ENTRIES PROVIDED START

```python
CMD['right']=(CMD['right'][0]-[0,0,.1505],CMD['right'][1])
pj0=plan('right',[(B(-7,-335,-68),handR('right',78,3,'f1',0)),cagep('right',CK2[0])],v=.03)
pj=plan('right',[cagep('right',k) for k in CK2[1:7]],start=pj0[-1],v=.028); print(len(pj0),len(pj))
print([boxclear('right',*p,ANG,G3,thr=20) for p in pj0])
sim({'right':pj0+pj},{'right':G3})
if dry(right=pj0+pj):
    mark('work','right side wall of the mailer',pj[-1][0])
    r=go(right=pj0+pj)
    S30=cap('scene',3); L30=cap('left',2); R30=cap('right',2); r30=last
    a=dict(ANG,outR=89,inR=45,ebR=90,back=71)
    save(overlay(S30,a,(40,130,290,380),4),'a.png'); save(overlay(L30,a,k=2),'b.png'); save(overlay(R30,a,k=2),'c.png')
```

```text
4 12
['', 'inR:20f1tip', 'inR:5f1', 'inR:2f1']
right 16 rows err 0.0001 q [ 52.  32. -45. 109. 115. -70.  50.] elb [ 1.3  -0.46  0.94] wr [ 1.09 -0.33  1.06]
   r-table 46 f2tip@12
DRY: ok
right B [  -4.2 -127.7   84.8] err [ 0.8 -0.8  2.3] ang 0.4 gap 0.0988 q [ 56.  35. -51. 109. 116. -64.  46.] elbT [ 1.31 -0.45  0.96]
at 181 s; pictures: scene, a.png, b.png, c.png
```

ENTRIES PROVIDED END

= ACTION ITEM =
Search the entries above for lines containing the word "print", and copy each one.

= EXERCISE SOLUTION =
pj=plan('right',[cagep('right',k) for k in CK2[1:7]],start=pj0[-1],v=.028); print(len(pj0),len(pj))
print([boxclear('right',*p,ANG,G3,thr=20) for p in pj0])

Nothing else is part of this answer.